Monday, January 14, 2008

I’m not the university type. It’s officially official.

It doesn’t matter how amazing some courses can be, or how euphoric I feel when I’m looking at a manuscript from 1556, it doesn’t matter.
Because when alls said and done, with the crisp pages between numb hands, the smell of old-world knowledge heavy in the air, and the 16th century ink under tingling fingers, you start to realize that the ink is rubbing off on your sweaty digits and no amount of English rulers or Inquisition Inquisitors can save you now.
And when you get those exams back, and the ink bleeds under running tears, you realize that you have no idea what you’re doing.

You’re going to do a four-year degree. But that will only work if these 57, and 58%’s on exams change because you need at least a high 70 in each class to take the next step.
You’re going to be a librarian…then what? Go to “Library and Information Sciences”, take some classes, probably fail those too, and realize that you’re not right for university.
But then what? What else can you do? Nothing, that’s the answer, nothing.
So you go home from tutorial, blindly stop at the drug store and do what you do best: buy chocolate and an Archie comic.

Now what are you doing, stupid? Oh, you know, increasing your weight with chocolate and skipping class. The class that, just last week, you found out you got 57% on your exam.

Now what?
Well, now you need a hug. A huge, all encompassing hug but there’s no one around to give you one. And you won’t ask for help, oh no. It’s not educational or academic help you need, no, you can sort of understand why you got the marks you did, its emotional help you need right now, but you never ask for it, do you? No, too afraid.
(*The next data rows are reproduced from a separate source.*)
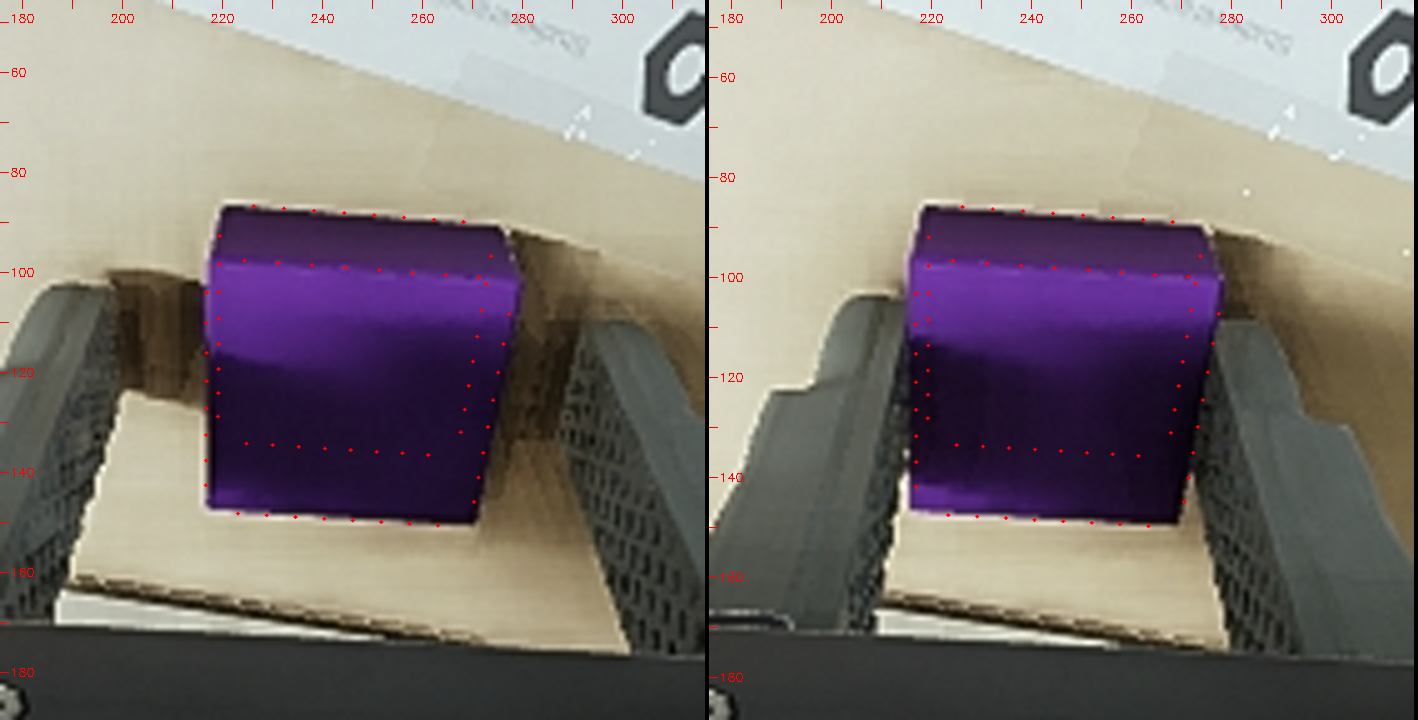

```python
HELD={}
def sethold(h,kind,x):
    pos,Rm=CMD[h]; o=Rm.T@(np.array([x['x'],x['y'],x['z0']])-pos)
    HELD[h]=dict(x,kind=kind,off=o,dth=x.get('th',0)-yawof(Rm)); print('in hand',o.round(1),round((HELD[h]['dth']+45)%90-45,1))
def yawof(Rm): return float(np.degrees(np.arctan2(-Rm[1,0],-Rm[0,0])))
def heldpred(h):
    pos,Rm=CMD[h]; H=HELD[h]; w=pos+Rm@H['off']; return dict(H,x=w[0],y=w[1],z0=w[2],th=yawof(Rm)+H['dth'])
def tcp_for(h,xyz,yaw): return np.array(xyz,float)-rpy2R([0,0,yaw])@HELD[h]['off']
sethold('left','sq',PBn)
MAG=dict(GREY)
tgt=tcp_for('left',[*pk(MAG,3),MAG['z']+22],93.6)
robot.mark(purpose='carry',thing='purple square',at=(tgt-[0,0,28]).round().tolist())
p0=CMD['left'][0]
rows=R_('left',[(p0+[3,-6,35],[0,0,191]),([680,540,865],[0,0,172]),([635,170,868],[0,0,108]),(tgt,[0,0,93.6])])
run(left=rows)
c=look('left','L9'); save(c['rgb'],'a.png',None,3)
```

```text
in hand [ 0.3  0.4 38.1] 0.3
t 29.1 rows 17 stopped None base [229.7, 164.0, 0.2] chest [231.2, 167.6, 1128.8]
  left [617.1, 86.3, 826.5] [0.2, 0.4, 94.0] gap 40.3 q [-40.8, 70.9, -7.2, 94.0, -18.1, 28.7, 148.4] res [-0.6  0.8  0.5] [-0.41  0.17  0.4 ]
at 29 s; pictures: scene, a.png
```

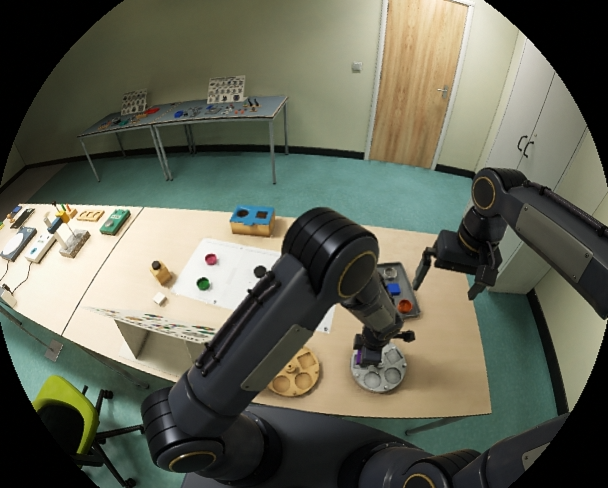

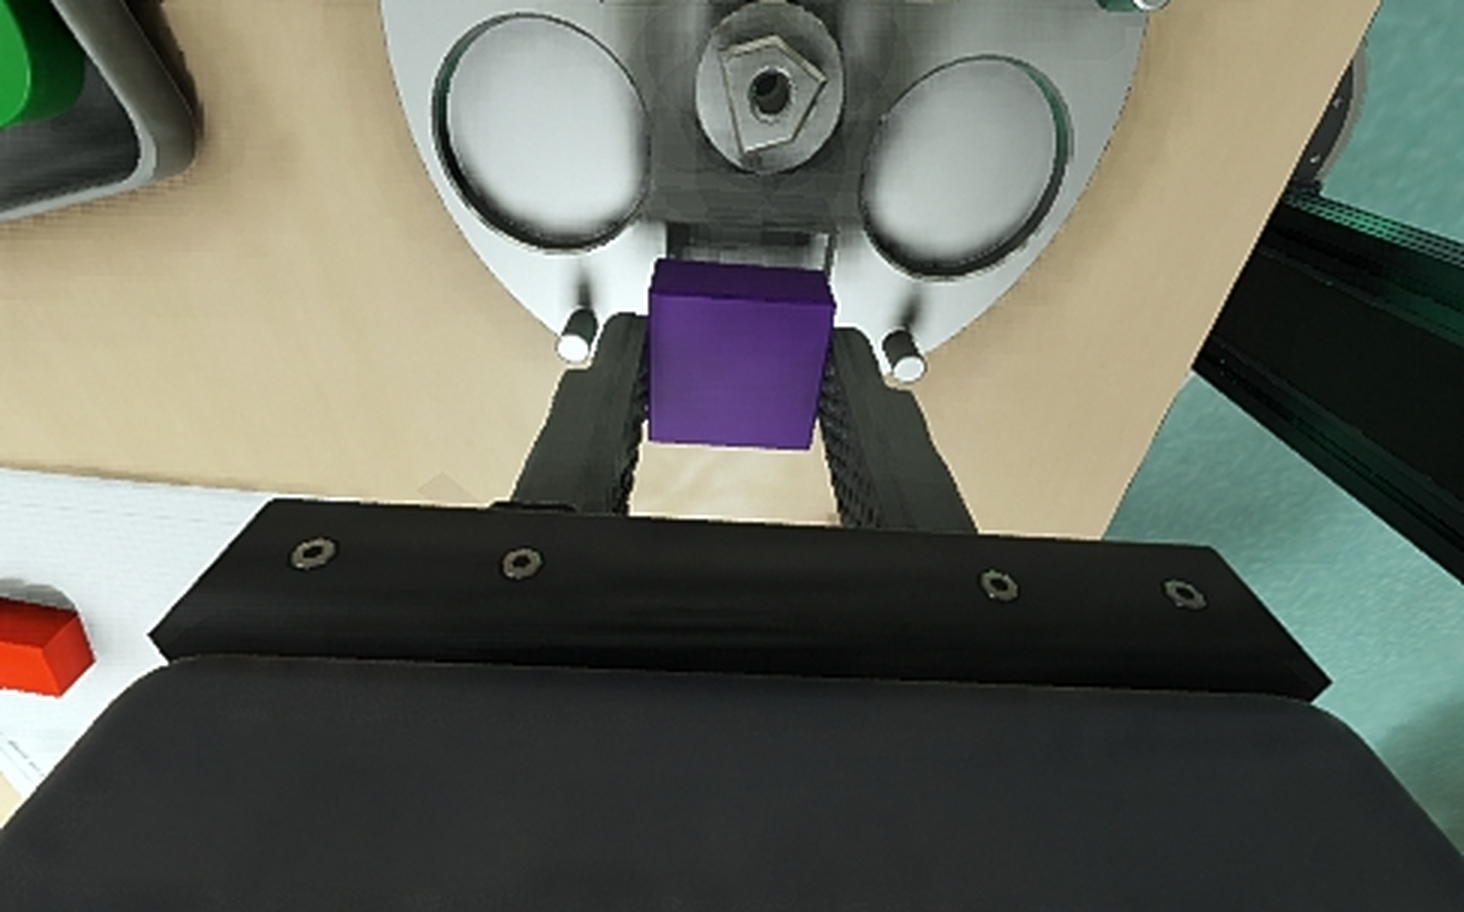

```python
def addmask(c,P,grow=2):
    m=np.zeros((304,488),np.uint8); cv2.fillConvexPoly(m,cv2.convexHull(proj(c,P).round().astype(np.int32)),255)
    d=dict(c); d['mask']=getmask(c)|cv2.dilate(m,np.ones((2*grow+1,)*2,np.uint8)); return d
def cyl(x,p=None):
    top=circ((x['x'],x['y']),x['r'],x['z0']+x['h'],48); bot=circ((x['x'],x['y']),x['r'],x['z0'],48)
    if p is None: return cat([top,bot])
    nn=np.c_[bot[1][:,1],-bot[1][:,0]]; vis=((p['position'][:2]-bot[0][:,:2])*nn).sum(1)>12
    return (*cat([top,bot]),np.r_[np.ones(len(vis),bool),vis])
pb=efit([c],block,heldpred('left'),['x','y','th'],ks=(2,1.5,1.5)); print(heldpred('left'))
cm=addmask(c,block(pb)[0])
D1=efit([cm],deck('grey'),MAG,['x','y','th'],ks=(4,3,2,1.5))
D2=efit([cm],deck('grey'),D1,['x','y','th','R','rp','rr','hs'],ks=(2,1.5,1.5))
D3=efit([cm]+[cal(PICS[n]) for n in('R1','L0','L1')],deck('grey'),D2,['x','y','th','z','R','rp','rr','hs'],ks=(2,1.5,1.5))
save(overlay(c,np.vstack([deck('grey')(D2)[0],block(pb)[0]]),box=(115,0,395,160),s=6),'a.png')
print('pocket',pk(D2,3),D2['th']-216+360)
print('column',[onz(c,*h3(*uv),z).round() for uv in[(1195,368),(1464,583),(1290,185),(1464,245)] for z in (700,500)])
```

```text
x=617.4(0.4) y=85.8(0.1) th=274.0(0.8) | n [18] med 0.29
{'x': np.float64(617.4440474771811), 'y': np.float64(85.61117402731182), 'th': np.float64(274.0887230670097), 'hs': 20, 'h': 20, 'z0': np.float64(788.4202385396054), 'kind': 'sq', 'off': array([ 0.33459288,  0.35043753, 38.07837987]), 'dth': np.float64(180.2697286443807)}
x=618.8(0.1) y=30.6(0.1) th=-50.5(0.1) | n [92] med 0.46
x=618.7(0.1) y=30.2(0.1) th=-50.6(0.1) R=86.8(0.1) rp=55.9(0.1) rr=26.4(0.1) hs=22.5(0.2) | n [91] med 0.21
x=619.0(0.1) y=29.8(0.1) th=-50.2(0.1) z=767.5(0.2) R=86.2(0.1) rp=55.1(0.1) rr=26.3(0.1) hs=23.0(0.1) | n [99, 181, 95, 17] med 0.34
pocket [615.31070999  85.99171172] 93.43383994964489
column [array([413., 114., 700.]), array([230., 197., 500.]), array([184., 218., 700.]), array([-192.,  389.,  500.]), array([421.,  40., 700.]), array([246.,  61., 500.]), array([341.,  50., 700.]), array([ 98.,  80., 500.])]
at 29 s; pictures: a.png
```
Middle child syndrome? No, there is none. That’s all made up by us middle children. But maybe, just maybe us middle children have created this “syndrome” to such a perfect extreme that we feel the need to live up to it. So you did, didn’t you? You lived up to it and now look where it got you: too afraid to ask for help. Too afraid to tell your own mother how depressed and radical-minded you feel. Too afraid and self-assured in the “middle child syndrome” that if someone does offer help, you get mad, mad because in your middle-child-mind you see their reaching out as some kind of blow you both your ego and your emotional walls and you panic. You panic and get angry.

So now what?

Too scared to ask for help, too scared to act on your emotions, too scared to do anything but sit…and wait for the next round of marks to prove to yourself that you’re not the university type.